Over the last 18 months while hosting Freeness, I had noticed something. We receive a lot of e-mail, and I'm grateful for all of it, as they all communicate enthusiasm and love for amazing music, made by improvising.

But from recording labels and agents, I felt there was a worrying trend: they were promoting great music, but predominantly—and in some cases, only—made by men or male-identifying artists.

I tried talking about this on Twitter, but my words were misinterpreted or misrepresented. I was not and am not saying that Freeness struggles with finding female-identifying artists, or that we don't play music from female-identifying artists. A casual glance at the playlists shows that we very much do. Along with Rebecca Gaskell; Gabriel Francis, and most recently Tej Adeleye, we have ensured that each show has a good balance in terms of gender.

I realised that the only way to present what I meant was to analyse the emails I received, and find out if the bias I thought I was seeing was there.

hypothesis

Recording agents and labels are predominantly promoting male-dominant and male-only artists.

definitions and limits

I took the e-mails sent by recording labels and agents to the Freeness inbox over a period of 577 days (24th Sept. 2019-23rd Apr. 2021), and extracted gender information about the artists those e-mails were about. I only examined those correspondents who had sent five or more emails in that period. Duplicated information (through multiple e-mails) was discarded; I also did not examine e-mails about compilations. For each artist and group, I searched the web to ascertain the gender of the artist or group members. I define dominance in a group as a gender split of 2:1.

Because of the language of my initial hypothesis I may have committed an act of erasure by splitting groups into "male" and "non-male" categories. I realise that this shows a lack of granularity, and want to apologise for that lack. More work is needed to properly show the distinct levels of proportion for women, trans, non-binary and gender-fluid artists.

results

You can examine the data here. 100 artists were examined from the e-mails, which were sent by eight correspondents over the 577 days.

There were 87 male-dominant bands (MIDB) and 13 female/trans/non-binary/gender-fluid dominant bands (NMIDB). Of those 87 groups, 60 were male-only. There were just four female/trans/non-binary/gender-fluid-only groups.

I calculated two averages: the mean, which is the central value of the set; and the median which is the middle value of the set. In this case, the median is more useful than the mean, because the data is heavily skewed. The median correspondent will never send information about a female/trans/non-binary/gender-fluid-dominant group. Three out of the eight correspondents show this absolute bias. The other five correspondents indicate a heavy bias against female/trans/non-binary/gender-fluid-dominant groups and artists.

I calculated the standard deviation and the variance, mainly for completeness. These values show the relative spread of the data set. When compared with each other, we can see whether data sets are different from each other. In the spreadsheet, I've expressed the difference as a ratio, and they each indicate a heavy bias against female/trans/non-binary/gender-fluid-dominant groups and artists.

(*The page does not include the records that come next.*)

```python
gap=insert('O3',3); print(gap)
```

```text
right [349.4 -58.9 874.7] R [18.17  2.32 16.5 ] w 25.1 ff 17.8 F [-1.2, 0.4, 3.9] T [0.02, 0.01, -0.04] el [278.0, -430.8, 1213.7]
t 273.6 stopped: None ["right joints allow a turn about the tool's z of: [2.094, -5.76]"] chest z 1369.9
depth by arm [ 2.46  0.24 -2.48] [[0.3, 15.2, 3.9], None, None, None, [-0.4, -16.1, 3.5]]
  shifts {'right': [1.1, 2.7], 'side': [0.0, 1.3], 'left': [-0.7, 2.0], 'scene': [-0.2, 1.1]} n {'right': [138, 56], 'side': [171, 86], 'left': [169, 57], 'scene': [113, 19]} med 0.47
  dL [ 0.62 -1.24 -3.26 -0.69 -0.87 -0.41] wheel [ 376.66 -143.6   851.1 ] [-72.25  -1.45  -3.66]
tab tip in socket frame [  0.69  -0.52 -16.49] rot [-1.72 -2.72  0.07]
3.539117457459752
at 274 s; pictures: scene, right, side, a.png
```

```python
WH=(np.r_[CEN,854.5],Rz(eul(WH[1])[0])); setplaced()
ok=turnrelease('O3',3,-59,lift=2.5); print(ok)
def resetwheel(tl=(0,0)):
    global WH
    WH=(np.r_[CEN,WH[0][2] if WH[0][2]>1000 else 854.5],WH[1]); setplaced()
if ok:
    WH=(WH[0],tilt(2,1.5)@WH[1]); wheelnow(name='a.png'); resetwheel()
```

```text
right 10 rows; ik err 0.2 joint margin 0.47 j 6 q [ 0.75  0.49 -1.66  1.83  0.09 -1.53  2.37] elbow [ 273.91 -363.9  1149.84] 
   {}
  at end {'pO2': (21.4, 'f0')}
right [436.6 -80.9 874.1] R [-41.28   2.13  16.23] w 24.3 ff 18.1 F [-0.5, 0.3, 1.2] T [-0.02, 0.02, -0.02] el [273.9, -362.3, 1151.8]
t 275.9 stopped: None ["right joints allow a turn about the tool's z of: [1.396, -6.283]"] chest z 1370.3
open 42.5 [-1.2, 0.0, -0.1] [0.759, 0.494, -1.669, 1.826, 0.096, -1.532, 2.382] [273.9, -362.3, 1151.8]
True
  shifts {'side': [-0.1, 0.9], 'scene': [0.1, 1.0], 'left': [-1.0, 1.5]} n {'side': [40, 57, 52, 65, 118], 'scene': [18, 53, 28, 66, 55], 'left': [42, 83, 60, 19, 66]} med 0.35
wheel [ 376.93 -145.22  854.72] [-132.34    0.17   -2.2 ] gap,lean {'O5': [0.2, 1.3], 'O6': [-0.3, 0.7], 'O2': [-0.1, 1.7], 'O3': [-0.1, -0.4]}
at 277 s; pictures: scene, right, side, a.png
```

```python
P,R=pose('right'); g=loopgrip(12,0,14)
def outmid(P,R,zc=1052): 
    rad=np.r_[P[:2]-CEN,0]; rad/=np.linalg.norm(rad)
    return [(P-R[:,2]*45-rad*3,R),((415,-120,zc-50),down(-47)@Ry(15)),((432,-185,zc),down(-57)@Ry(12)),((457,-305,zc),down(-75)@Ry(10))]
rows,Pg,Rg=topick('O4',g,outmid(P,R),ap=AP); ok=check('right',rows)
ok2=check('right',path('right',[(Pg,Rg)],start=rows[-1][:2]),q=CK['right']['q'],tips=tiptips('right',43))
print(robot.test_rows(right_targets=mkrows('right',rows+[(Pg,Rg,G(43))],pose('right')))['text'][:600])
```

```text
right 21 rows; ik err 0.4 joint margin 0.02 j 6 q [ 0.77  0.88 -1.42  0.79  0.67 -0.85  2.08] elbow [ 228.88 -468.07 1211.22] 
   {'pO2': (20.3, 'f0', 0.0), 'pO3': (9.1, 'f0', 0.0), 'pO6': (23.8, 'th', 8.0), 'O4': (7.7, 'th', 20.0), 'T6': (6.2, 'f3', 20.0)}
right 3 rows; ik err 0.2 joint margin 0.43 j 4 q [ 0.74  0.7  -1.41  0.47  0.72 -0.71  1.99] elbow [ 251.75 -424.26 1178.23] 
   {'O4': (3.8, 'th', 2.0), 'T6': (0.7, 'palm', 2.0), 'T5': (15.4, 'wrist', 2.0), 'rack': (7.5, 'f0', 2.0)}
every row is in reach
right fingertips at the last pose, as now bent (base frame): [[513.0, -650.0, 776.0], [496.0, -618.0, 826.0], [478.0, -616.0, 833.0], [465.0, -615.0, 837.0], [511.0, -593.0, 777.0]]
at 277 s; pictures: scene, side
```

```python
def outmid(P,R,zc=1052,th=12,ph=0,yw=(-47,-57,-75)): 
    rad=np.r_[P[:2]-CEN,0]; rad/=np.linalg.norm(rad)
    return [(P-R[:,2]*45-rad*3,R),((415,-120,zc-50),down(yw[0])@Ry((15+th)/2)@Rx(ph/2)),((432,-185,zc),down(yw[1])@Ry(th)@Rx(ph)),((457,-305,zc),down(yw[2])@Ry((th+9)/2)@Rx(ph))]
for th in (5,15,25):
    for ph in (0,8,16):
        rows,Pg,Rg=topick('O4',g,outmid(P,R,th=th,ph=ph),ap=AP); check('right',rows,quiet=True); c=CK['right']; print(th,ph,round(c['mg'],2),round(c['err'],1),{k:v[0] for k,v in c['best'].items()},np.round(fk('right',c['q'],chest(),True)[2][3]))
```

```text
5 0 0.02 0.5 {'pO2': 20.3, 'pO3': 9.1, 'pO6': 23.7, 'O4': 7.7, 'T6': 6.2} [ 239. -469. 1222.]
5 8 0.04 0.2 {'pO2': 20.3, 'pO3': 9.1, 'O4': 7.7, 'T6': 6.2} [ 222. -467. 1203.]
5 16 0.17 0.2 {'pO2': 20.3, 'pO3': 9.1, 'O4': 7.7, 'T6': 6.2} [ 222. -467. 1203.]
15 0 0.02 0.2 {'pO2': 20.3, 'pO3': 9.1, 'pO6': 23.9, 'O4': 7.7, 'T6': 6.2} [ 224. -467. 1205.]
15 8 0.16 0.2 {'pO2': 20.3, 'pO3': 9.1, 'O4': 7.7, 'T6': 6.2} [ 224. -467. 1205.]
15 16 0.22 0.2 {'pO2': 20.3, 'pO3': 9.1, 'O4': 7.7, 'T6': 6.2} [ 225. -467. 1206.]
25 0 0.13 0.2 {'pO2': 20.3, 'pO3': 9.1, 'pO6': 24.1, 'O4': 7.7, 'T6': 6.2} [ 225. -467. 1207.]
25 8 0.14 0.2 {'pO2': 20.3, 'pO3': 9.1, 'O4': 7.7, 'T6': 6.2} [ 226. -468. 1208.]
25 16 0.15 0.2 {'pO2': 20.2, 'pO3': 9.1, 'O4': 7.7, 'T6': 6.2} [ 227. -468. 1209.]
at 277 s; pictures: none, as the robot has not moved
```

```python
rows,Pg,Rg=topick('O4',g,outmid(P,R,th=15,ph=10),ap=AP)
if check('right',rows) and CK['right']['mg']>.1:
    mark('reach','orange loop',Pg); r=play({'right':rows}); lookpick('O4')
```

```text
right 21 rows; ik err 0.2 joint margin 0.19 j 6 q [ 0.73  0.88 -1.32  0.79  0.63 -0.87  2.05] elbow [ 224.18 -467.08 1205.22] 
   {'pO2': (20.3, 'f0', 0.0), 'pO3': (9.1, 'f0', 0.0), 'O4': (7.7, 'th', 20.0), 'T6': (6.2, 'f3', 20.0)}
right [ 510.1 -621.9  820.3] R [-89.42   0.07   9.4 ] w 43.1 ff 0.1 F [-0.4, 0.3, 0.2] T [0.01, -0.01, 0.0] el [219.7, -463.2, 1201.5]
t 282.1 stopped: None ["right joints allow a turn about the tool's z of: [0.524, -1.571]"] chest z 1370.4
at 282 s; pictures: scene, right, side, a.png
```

Because of the inequality of the variances, there is no need to do another statistical test.

discussion

The data shows either a heavy or absolute bias in the correspondence the Freeness inbox receives from labels and agents. This bias favours male-only groups/artists and male-dominant groups/artists. I would really like to work on and discuss why this is so, and what we can do to help labels and agents promote more work by female/trans/non-binary/gender-fluid groups and artists. I have every faith that this is not happening on purpose in most cases.

But this isn't good. It's not good at all.